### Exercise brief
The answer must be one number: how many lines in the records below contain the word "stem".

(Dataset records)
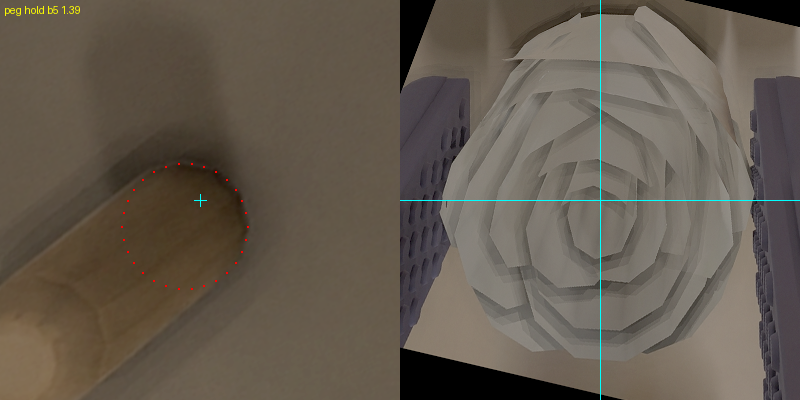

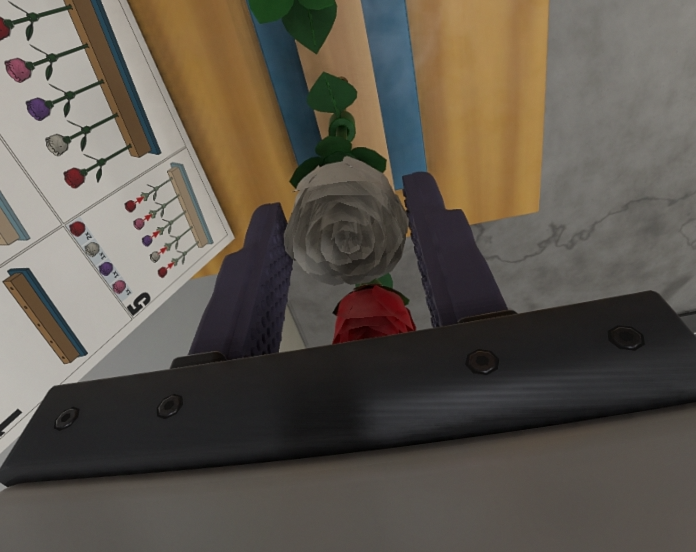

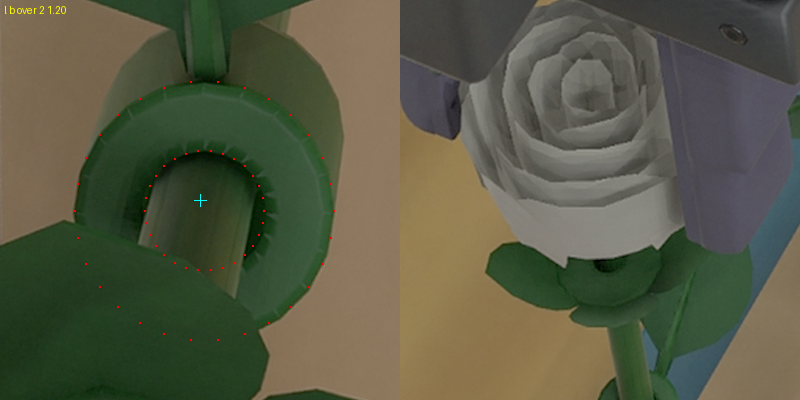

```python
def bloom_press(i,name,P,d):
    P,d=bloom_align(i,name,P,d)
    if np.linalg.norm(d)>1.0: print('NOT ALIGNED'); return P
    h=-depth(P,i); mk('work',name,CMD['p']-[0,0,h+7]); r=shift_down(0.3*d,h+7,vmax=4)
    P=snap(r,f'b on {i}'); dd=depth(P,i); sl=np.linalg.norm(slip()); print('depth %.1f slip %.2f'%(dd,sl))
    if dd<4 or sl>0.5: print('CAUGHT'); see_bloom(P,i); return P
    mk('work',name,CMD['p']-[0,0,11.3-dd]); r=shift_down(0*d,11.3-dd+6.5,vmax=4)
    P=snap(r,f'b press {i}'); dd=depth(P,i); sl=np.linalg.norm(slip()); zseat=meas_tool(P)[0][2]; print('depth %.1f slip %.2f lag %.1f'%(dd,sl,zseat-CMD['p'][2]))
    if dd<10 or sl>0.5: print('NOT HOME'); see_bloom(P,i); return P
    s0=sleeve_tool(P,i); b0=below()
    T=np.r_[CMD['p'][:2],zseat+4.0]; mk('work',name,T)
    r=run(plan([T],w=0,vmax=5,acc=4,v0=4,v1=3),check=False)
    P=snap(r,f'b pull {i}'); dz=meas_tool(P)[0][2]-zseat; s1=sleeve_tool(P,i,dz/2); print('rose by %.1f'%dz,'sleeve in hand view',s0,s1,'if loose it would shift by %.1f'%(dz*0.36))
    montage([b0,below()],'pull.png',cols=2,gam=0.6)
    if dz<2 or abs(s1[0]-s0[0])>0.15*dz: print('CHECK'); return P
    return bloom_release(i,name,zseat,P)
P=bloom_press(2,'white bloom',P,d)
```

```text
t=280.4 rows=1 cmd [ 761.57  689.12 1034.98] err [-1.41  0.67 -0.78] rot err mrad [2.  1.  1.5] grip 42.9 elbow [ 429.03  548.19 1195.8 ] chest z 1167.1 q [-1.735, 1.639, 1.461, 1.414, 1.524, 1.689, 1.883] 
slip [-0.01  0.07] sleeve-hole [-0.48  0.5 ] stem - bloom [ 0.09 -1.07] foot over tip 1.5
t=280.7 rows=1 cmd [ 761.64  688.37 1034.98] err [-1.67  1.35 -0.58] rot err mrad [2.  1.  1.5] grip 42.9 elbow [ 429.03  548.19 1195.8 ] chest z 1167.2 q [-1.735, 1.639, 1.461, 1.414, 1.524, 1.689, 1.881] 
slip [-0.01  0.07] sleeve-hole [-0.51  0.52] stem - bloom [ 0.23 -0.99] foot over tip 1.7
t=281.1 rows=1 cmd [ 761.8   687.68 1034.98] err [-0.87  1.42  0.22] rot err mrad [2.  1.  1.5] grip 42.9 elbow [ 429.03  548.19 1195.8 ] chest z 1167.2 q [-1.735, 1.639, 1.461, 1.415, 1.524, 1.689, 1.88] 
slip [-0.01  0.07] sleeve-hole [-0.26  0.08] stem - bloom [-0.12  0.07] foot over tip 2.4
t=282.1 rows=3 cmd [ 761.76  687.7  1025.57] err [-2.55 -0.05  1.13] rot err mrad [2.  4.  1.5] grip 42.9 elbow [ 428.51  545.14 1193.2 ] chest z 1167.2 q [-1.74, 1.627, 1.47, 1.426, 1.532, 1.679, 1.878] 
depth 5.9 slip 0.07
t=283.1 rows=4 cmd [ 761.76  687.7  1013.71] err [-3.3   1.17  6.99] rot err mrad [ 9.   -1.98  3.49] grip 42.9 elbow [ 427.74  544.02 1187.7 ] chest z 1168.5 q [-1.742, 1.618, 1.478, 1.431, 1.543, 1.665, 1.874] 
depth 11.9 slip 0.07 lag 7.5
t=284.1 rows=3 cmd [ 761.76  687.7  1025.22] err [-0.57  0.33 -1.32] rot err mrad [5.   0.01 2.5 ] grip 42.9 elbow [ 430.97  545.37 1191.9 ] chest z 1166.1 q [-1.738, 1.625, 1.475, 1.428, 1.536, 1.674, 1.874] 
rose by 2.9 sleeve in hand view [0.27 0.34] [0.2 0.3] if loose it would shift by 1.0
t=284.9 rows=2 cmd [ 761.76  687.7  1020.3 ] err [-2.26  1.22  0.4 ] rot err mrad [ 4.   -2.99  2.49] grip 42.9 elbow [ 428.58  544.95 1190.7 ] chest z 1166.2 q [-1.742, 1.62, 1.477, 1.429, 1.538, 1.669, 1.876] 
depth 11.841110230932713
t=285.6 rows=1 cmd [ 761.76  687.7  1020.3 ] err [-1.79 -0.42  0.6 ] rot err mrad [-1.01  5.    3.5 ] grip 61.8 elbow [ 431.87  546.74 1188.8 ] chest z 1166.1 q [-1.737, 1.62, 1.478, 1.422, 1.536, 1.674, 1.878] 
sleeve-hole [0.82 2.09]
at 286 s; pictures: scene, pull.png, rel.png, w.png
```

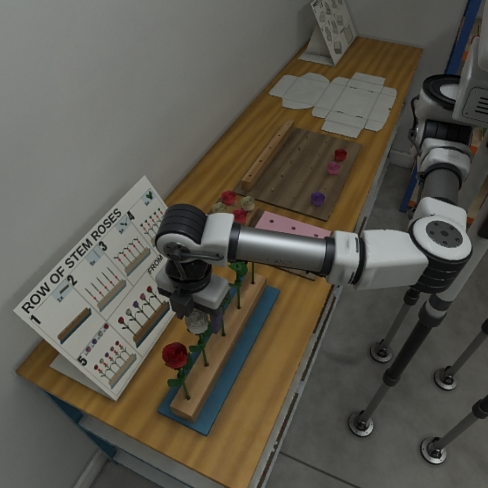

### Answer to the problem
3